Actualmente y desde el punto de vista amoroso, el reconocido cantante nacional vive un momento espléndido. Luego de su quiebre matrimonial con María Teresa «Pepa» Órdenes en 2024, inició un romance con Yamila Reyna, con quien siempre se ha mostrado muy feliz, y al parecer, terminará en el altar. Pero a pesar de ello, Américo aún tiene tiene un punto negro y doloroso: la conexión con su hija mayor, fruto de una relación juvenil.
Lo cierto es que, a sus 48 años, el corazón del «rey de la cumbia» todavía guarda ciertos pesares relativos a situaciones ocurridas en su infancia, adicciones del pasado y el tipo de relación que ha mantenido con sus hijos.
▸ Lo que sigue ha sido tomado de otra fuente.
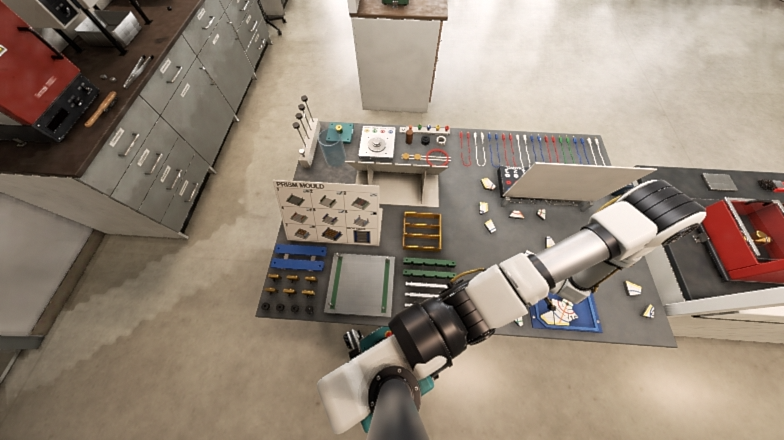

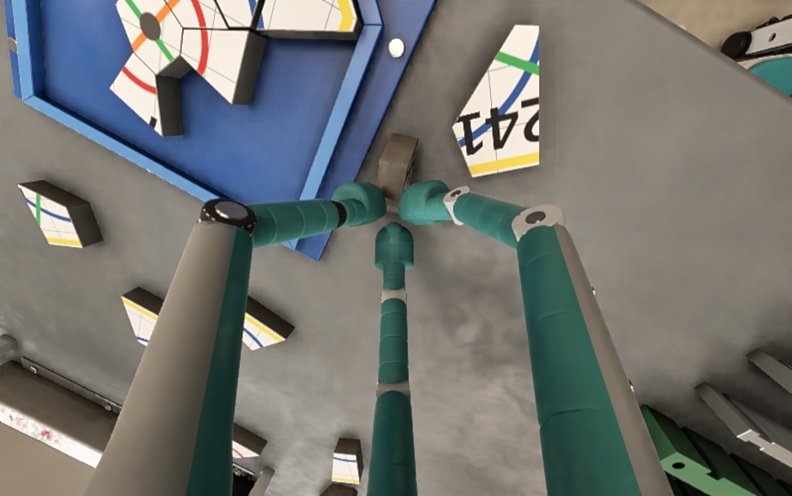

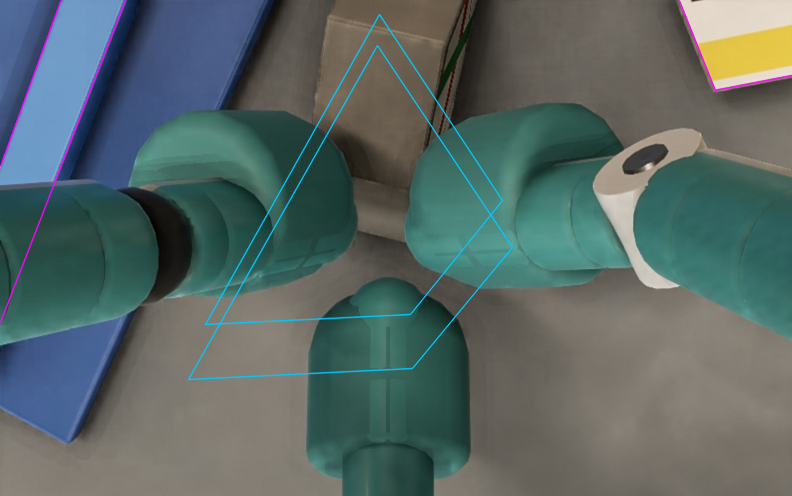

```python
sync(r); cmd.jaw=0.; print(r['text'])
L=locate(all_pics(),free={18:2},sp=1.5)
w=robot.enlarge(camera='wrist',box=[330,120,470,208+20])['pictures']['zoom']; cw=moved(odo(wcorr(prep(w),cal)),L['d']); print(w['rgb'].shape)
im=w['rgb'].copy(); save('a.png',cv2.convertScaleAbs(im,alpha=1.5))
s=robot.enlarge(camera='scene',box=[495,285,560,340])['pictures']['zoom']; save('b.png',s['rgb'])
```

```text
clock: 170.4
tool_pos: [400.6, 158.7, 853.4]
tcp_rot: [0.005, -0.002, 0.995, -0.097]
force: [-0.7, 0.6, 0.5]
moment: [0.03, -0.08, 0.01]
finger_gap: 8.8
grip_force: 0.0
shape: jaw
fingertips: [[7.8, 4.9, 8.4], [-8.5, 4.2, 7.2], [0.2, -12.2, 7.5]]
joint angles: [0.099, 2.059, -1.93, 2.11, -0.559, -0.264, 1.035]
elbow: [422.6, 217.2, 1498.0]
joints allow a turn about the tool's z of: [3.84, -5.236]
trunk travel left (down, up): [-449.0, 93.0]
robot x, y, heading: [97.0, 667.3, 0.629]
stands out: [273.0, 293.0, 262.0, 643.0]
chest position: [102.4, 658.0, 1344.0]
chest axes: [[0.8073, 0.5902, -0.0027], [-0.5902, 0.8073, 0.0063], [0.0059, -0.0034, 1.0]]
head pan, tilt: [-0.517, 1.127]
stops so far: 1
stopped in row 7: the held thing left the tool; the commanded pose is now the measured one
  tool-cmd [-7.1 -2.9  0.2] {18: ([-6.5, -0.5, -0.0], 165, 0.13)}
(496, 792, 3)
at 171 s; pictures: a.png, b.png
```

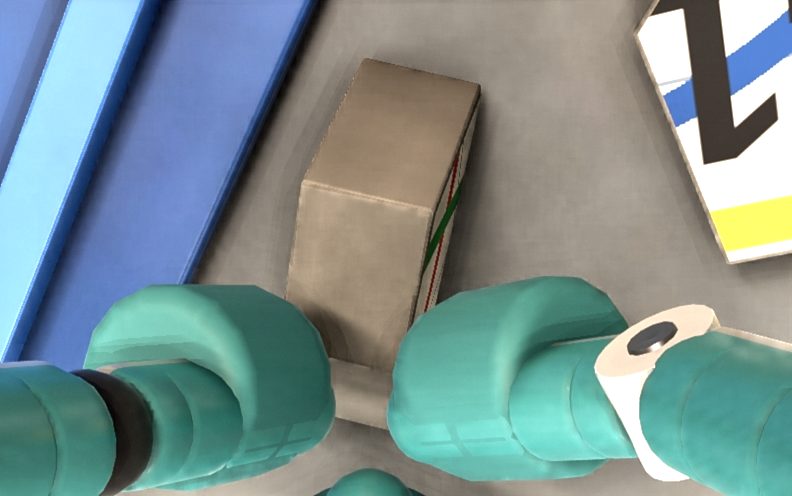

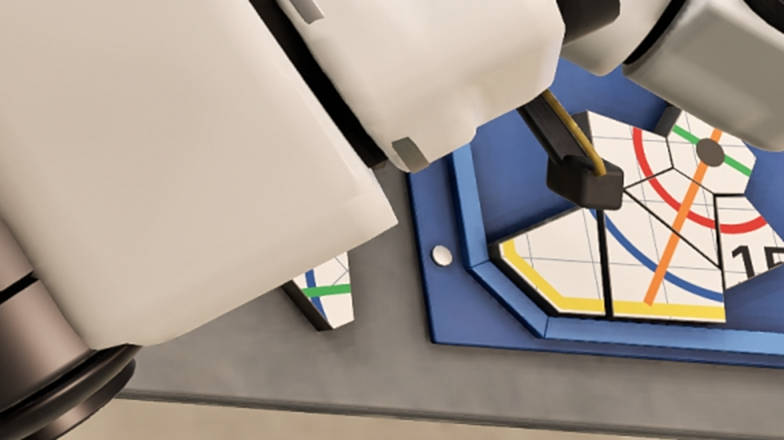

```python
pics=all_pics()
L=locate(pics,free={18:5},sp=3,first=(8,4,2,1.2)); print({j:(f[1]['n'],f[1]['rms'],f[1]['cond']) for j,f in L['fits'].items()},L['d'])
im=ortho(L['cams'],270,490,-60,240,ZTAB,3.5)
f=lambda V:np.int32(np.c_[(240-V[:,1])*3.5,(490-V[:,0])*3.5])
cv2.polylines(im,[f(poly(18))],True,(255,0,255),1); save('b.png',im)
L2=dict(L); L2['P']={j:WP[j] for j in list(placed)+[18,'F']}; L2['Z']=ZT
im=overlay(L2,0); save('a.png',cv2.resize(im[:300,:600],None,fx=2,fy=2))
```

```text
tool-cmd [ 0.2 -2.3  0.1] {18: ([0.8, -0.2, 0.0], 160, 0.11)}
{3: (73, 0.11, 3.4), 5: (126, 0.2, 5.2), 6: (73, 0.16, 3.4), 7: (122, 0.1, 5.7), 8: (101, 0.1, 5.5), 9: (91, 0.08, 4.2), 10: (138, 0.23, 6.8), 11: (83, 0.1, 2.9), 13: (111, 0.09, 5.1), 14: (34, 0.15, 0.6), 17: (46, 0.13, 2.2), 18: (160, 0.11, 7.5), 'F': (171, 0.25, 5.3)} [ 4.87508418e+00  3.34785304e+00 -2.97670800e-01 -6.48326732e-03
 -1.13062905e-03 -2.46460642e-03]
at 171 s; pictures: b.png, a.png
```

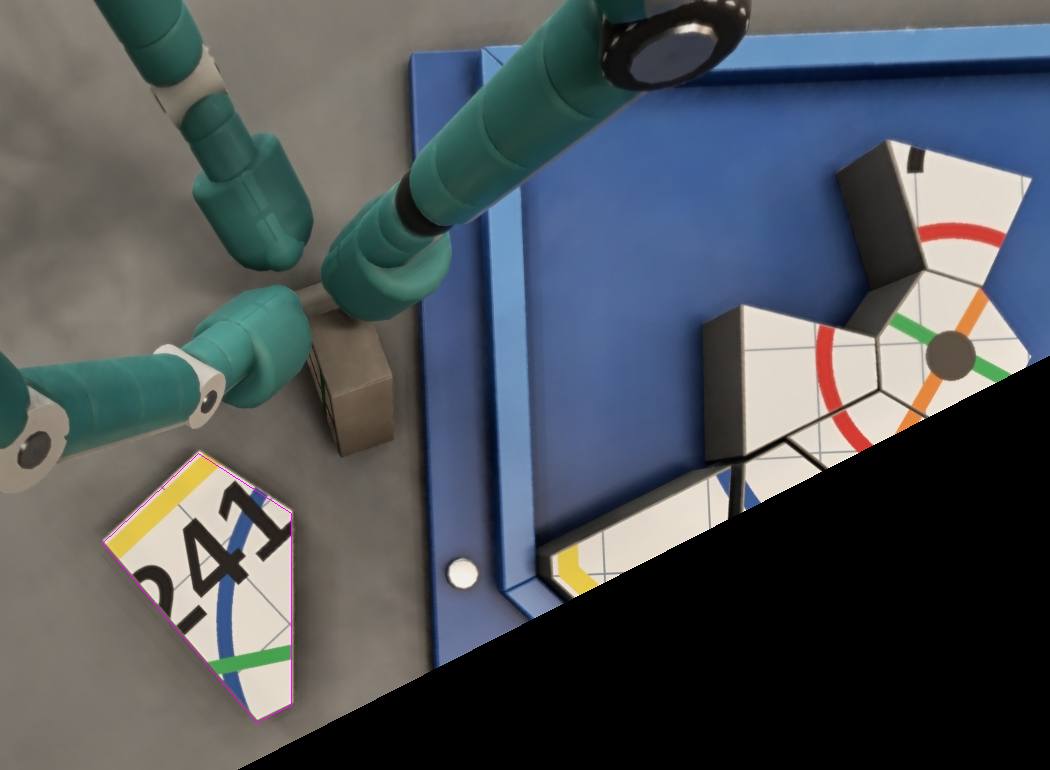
Sobre esas temáticas, entre otras, conversó con Javiera Quiroga en el podcast «Más Que Titulares». Durante el diálogo, reconoció que alberga un sentimiento de culpa por no haber estado más cerca de sus cuatro hijos a lo largo de su crecimiento y, especialmente, de su primogénita.
Ausencia paterna
«Viví la paternidad de distintas formas. También me genera dolores y me tiene en conciencia de que hay cosas en las que todavía debo trabajar», contó. «Por ejemplo, con Mabel», puntualizó refiriéndose a su retoña mayor, de actuales 31 años.
«Sé que de los cuatro, es con la que he estado más ausente», admitió el cantante. Explicó que esa distancia es literal (es decir, geográfica) y también por una opción que ella adoptó.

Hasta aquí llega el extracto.